また、レーザー光による走査露光を行う場合、その走査露光方法も、特に限定されるものではないが、例えば、平面走査露光方式、外面ドラム走査露光方式、内面ドラム走査露光方式等が挙げられ、レーザーの版面での出力光強度を、好ましくは1〜100mW、更に好ましくは3〜70mW、発振波長を、好ましくは390〜430nm、更に好ましくは400〜420nm、ビームスポット径を、好ましくは0.5〜30μm、更に好ましくは1〜20μm、走査速度を、好ましくは50〜500m/秒、更に好ましくは100〜400m/秒、走査密度を、好ましくは2,000dpi以上、更に好ましくは4,000dpi以上として、走査露光する。

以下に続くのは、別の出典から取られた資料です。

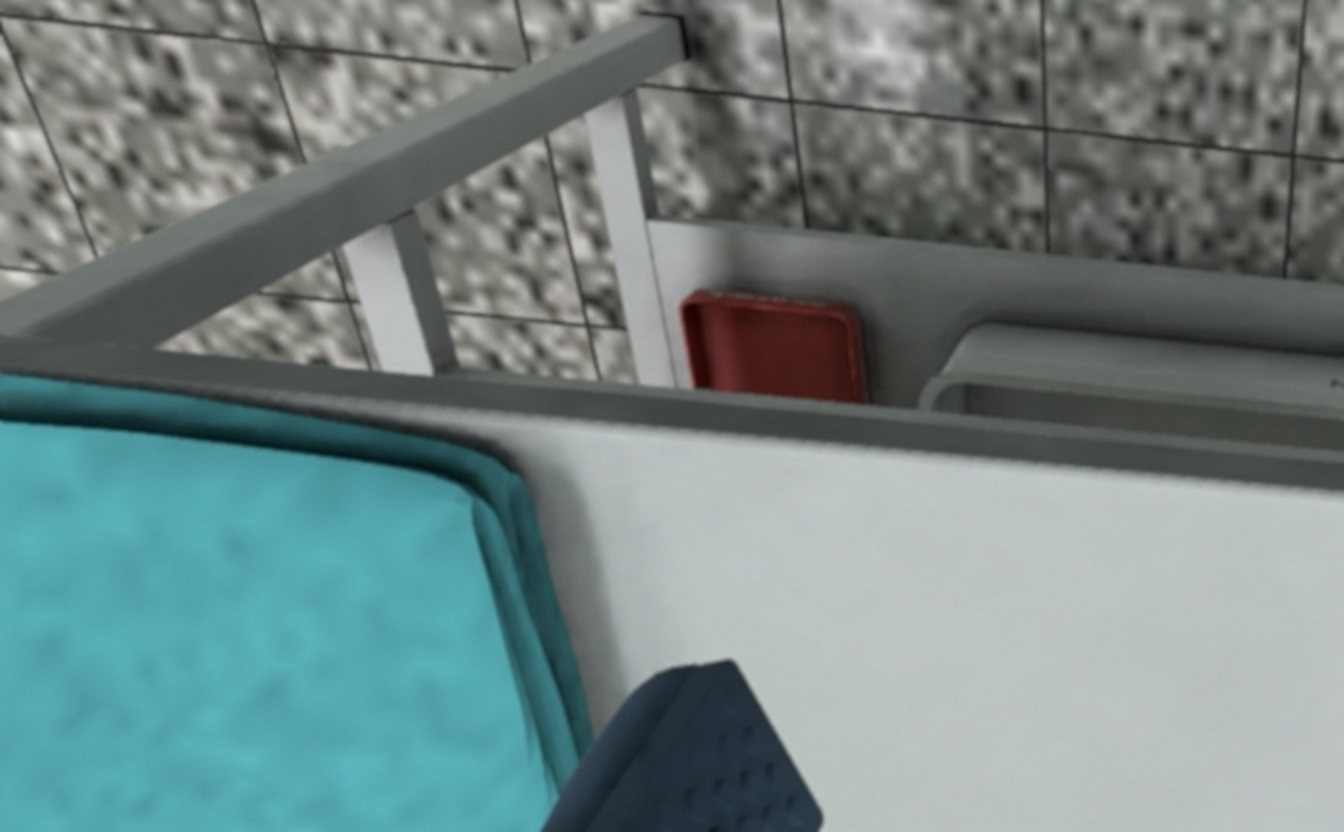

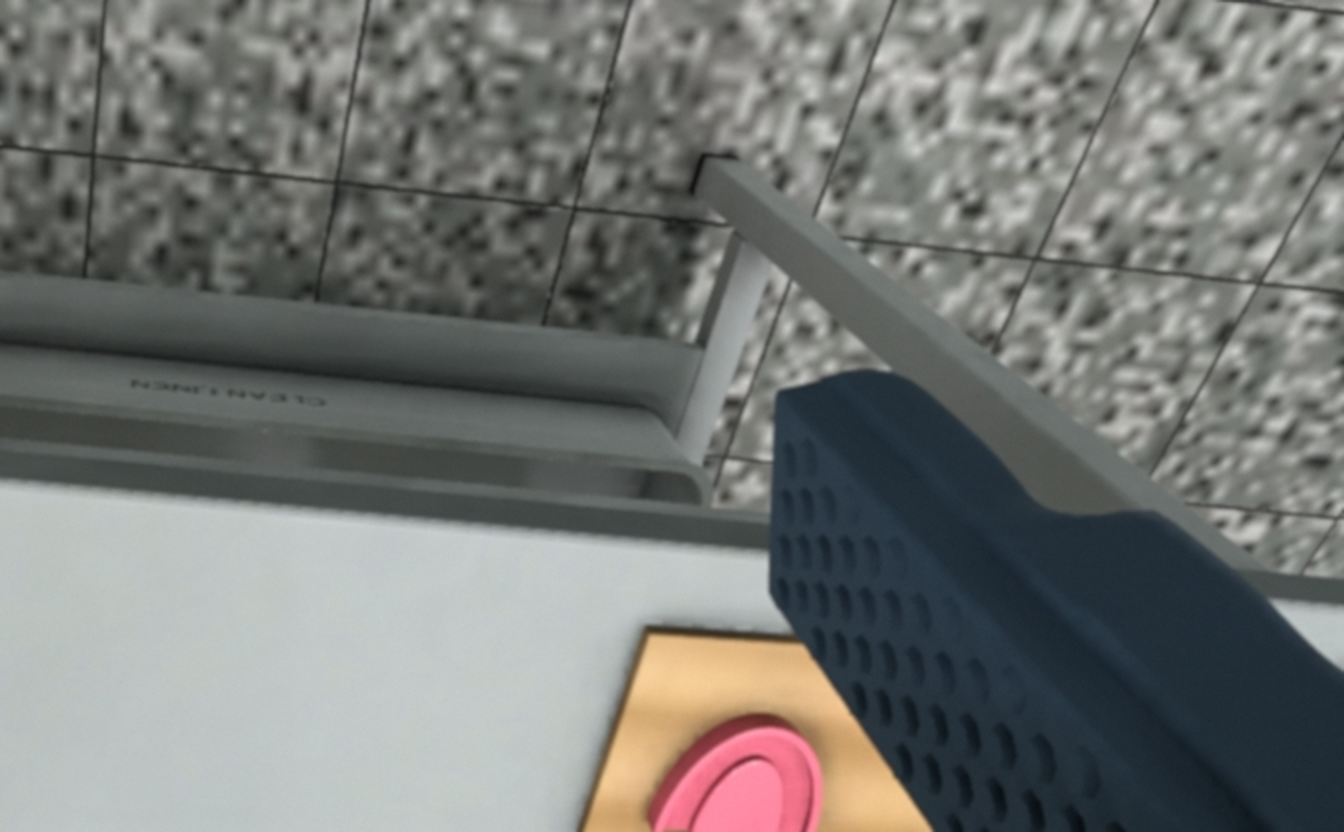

また、露光後の現像処理は、好ましくはアルカリ成分と界面活性剤とを含有する水性現像液を用いて行われる。
そのアルカリ成分としては、例えば、珪酸ナトリウム、珪酸カリウム、珪酸リチウム、珪酸アンモニウム、メタ珪酸ナトリウム、メタ珪酸カリウム、水酸化ナトリウム、水酸化カリウム、水酸化リチウム、炭酸ナトリウム、重炭酸ナトリウム、炭酸カリウム、第二燐酸ナトリウム、第三燐酸ナトリウム、第二燐酸アンモニウム、第三燐酸アンモニウム、硼酸ナトリウム、硼酸カリウム、硼酸アンモニウム等の無機アルカリ塩、モノメチルアミン、ジメチルアミン、トリメチルアミン、モノエチルアミン、ジエチルアミン、トリエチルアミン、モノイソプロピルアミン、ジイソプロピルアミン、モノブチルアミン、モノエタノールアミン、ジエタノールアミン、トリエタノールアミン、モノイソプロパノールアミン、ジイソプロパノールアミン等の有機アミン化合物等が挙げられ、これらの1種又は2種以上が0.1〜5重量%程度の濃度で用いられる。

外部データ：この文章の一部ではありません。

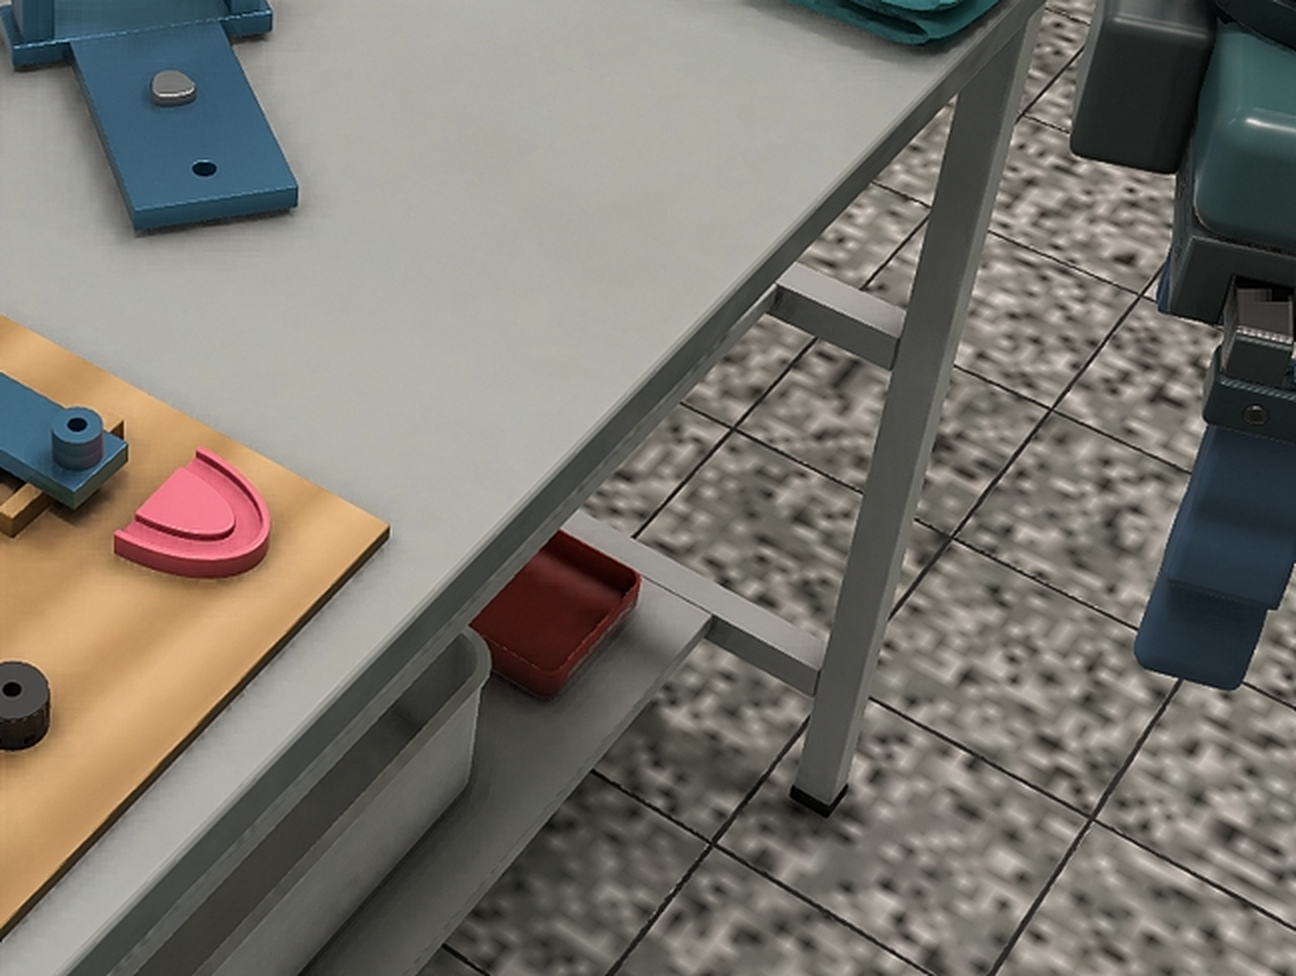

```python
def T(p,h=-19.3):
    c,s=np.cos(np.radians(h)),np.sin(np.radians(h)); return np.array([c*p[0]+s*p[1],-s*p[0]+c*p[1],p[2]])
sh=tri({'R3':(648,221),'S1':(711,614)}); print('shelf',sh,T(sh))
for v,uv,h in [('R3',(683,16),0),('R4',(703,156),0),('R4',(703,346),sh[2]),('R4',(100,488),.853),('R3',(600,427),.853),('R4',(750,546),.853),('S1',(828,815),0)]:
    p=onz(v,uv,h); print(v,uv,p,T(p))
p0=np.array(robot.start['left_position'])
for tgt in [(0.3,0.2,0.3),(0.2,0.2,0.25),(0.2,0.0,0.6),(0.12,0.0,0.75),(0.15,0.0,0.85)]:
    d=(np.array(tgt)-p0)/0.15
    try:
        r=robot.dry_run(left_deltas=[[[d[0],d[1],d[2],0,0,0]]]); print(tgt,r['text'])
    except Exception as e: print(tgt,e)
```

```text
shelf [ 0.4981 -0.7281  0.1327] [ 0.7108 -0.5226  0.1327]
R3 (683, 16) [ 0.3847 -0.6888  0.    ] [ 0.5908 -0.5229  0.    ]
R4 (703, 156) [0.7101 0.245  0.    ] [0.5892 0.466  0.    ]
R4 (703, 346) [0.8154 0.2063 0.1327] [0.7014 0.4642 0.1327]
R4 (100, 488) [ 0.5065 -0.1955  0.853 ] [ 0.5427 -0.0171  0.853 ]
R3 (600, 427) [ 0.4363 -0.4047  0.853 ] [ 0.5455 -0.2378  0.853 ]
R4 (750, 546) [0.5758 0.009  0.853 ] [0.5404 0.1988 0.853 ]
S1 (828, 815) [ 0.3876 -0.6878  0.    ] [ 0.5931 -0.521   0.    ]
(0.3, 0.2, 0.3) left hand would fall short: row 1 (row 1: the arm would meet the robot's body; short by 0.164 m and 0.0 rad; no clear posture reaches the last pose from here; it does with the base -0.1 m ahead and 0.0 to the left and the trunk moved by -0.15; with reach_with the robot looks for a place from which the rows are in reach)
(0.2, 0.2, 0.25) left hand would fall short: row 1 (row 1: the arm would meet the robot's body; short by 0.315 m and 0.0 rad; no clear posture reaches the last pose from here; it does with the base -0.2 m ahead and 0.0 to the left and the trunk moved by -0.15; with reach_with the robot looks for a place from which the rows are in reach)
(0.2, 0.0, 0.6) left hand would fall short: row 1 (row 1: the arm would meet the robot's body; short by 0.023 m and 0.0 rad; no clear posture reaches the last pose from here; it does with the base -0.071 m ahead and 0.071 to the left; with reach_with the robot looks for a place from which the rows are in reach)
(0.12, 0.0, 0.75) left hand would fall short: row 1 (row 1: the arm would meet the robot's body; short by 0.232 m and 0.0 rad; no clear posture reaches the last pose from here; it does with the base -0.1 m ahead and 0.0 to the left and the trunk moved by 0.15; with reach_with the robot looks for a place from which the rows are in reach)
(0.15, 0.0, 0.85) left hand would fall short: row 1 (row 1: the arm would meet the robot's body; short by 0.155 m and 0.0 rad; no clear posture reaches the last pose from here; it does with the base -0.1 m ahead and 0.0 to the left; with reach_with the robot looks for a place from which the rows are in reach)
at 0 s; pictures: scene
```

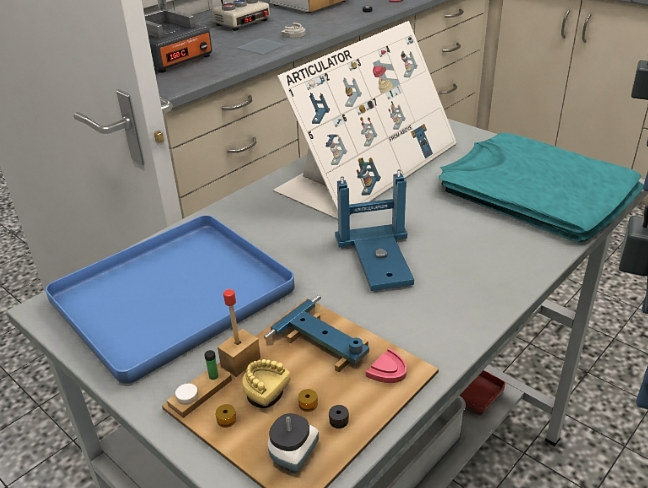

また、界面活性剤としては、前記感光性組成物の(F)成分として挙げたものと同様の界面活性剤が挙げられ、中で、ノニオン性、アニオン性、又は両性界面活性剤が好ましく、特に両性界面活性剤、就中、ベタイン型化合物類が好ましい。なお、前記界面活性剤は、好ましくは0.0001〜20重量%、更に好ましくは0.0005〜10重量%、特に好ましくは0.001〜5重量%の濃度で用いられる。
更に、現像液には、例えば、イソプロピルアルコール、ベンジルアルコール、エチルセロソルブ、ブチルセロソルブ、フェニルセロソルブ、プロピレングリコール、ジアセトンアルコール等の有機溶剤を必要に応じて含有させることができる。また、現像液のpHは、9〜14とするのが好ましく、11〜14とするのが更に好ましい。
なお、現像処理は、通常、前記現像液に画像形成材を浸漬するか、画像形成材に前記
現像液をスプレーする等の公知の現像法により、好ましくは10〜50℃程度、更に好ましくは15〜45℃程度の温度で、5秒〜10分程度の時間で行われる。